This is a General Ledger account that has to be enabled for use in order to balance out cash transactions in the below occurrences.
The reason the account must be activated is there are certain countries that no longer have a "penny" available, such as Canada.
General Retail Sales
Suppose your General Retail Sales Tax is 7.725%. As a decimal, this is a factor of 0.07725 times the total sale price of an item. Often, when calculating sales tax on a retail sale, Bravo will first sum up the sale prices of all items being sold, then calculate sales tax by multiplying this sum by the tax factor. Let’s look at an example:
$232.07 * 0.07725 = $17.9274075
To simplify the sale, Bravo will round this value up, and it will show $17.93. The total amount to collect from the customer will be $232.07 + 17.93 = $250.00
Now, suppose you are going to sell two of these items for the same $232.07 per item. Without knowing the base value of the rounded tax (i.e., the fact that Bravo rounded from 17.9274075), you might assume that doubling the item count would double every value. Doing this, you’d expect the following:
Sale Price: $232.07 * 02 = $464.14
Tax: $17.93 * 2 = $35.86
Total: $464.14 + $35.86 = $500.00
However, Bravo doesn’t simply double all values. First, it doubles the sale price, then it calculates the tax on the total sale price. You’d end up with the following:
Sale Price: $232.07 * 2 = $464.14
Tax: $464.14 * 0.07725 = $35.854815
Total: $499.994815
Tax can also be seen as a doubling of the initial, non-rounded tax value:
Tax: $17.9274075 * 2 = $35.854815
Where a doubling of every initial calculation would result in a flat $500.00 total sale, we can see that Bravo will actually round down the total sale of the two items to $499.99. In terms of an order of operations, the $500.00 calculation is a result of rounding, then doubling (or summing), but the $499.99 calculation is a result of doubling (or summing), then rounding. On all final sales, Bravo calculates tax by summing first, then rounding.
Tax Included Sales
When you use the [Tax Included] checkbox in Bravo, you first enter in the total sale amount of an item, including what you would collect in tax. Using our examples from earlier, we might enter $250.00 as the tax-included amount for each item. Once we tell Bravo that this $250.00 is the tax-included amount, Bravo will back-calculate the Sale Price by first considering the following calculation:
Tax Included Amount = Sale Price + (Sale Price * Tax)
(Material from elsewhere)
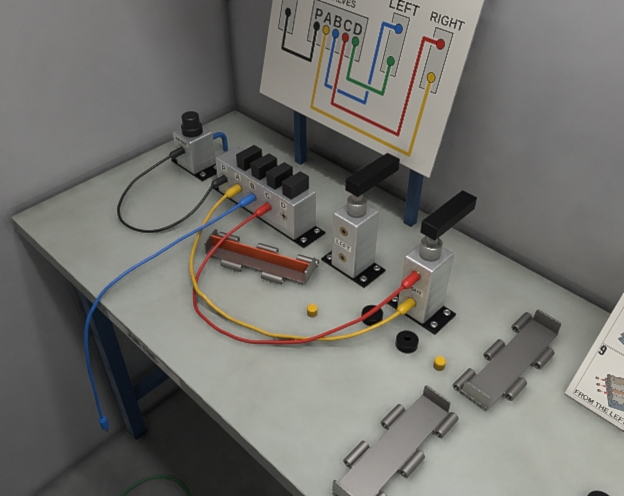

Filling in the values for our example:
$250.00 = Sale Price + (Sale Price * 0.07725)
Now, we divide out to get the Sale Price:
$250.00 / 1.07725 = Sale Price = $232.0724066
This raw value needs to be rounded to show a clean Sale Price to the customer, so in our specific example, Bravo will round down to $232.07. However, as we explained above the Tax on this tax-included sale is calculated at the end of the transaction, after summing everything. In effect, if you sold two of these items at $250.00 tax-included, Bravo would round (to get the Sale Price), sum (to get the total Sale Price), then round (to get the tax amount). You would end up with $499.99 due from the customer, even though two items were rung up for $250.00 each, tax-included.
New Layaways vs. Layaway Final Sales
The same scenario with tax-included sales occurs when multiple layaways are picked up within the same transaction. A layaway might be created for $250.00 tax-included, but if it is rung up with a second tax-included $250.00 layaway, the total of the two layaway final sales, if rung up in the same transaction, would result in a total of $499.99 to be collected from a customer.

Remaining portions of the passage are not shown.